Study shows overrepresented populations tend to receive disproportionate share of national fundsMay 11th, 2011 in Other Sciences / Economics & Business
Log of the relative intergovernmental transfer index against the log of the representation index for each country, using averages over the entire time period for each country. Image (c) PNAS, doi: 10.1073/pnas.1019061108
(PhysOrg.com) -- In a new study published in the Proceedings of the National Academy of Science (PNAS), authors Tiberiu Dragu and Jonathan Rodden show that many of the worlds democracies arent nearly as democratic as might be thought, at least when it comes to doling out cash from the central government. After careful statistical analysis, they show that less populated areas tend to get more money per capita than do those that are more heavily populated, resulting in inequities slanted towards more rural areas.
By studying nine democratic countries (federations) that collect money via taxes and then dole out that cash nationally, the authors were able to very clearly show that states or provinces that are sparsely populated almost always receive more money per person than do those with bigger populations. This comes about, they say, as a result of the way populations are represented in their national governments.
In the United States, for example, every state gets two senators, regardless of population. This means each state gets two votes on every issue that arises, which of course includes funding for projects and social programs.
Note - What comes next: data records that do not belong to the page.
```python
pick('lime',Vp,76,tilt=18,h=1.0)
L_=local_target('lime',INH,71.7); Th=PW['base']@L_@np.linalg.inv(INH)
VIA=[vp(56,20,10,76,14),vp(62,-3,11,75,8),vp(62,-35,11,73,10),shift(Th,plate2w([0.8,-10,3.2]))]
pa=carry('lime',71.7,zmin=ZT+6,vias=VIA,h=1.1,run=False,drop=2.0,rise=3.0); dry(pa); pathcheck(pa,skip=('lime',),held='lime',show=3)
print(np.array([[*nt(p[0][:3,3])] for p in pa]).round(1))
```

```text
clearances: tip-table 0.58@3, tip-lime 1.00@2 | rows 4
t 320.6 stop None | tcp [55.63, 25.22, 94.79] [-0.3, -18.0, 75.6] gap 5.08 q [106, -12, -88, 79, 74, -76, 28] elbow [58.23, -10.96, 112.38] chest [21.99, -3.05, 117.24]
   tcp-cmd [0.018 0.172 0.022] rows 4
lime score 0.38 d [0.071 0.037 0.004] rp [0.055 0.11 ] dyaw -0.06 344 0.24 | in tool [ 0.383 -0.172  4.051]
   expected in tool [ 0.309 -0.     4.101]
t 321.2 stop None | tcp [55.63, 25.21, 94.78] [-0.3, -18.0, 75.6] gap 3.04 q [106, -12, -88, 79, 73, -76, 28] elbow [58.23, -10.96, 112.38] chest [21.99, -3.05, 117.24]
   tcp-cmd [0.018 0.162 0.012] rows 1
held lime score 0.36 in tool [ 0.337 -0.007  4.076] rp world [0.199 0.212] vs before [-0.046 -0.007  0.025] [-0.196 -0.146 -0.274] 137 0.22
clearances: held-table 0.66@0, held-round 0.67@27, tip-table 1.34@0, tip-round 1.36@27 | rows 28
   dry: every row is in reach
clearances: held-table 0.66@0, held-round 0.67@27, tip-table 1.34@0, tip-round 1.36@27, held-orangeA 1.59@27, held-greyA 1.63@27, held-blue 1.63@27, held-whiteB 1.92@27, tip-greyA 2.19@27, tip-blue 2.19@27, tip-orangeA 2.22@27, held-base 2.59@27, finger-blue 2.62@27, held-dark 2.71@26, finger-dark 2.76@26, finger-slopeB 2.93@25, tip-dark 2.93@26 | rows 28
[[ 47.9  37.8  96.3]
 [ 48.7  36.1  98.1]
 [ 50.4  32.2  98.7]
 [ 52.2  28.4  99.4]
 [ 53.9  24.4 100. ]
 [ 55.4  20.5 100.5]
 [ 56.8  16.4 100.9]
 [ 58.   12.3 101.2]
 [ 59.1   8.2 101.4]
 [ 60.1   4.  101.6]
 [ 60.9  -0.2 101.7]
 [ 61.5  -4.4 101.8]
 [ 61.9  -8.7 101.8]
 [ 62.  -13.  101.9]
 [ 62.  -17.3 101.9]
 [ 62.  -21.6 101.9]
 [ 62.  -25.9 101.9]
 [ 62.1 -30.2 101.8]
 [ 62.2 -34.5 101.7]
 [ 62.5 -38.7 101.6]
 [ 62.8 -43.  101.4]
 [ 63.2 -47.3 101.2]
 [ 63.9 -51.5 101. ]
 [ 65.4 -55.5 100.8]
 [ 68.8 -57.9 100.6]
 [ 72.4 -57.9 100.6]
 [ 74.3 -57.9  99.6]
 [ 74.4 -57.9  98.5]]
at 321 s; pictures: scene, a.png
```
If two states, one sparse (Vermont for example has just over 600,000 people) and one heavily populated (say California, with a population of over 37 million), both receive grants of equal amounts to build a highway, say a hundred million dollars each; calculating the amount received per person in that state is as simple as dividing the total amount of money received by the number of people in the state, for that project, which would result, obviously, in a much higher number for the sparse state (166.7 million for Vermont, as opposed to 2.7 for California). This inequity, the authors point out, might not seem like such a big issue in already well established countries, but can be a serious sticking point in countries (such as Iraq, perhaps) that are still trying to move towards democracy. And of course, its not as cut and dried as all that because states with larger populations such as California, do receive far more funds overall, then do less populated ones; but as the authors note, the data shows that the sparser states, after all is said and done, do get a better deal.
Many previous studies have been done on this issue, leading to the same result; the difference with this study though, is that it focused on many countries, not just the United States, and used several decades of actual historical data to show that its not just the U.S. that has such inequities, but most modern developed democratic nations. The data, they say, also shows that its not the United States that has the biggest differential; its Brazil, where the sparsest states get up to five times the amount per capita, over those in the densest states, such as Sao Paulo.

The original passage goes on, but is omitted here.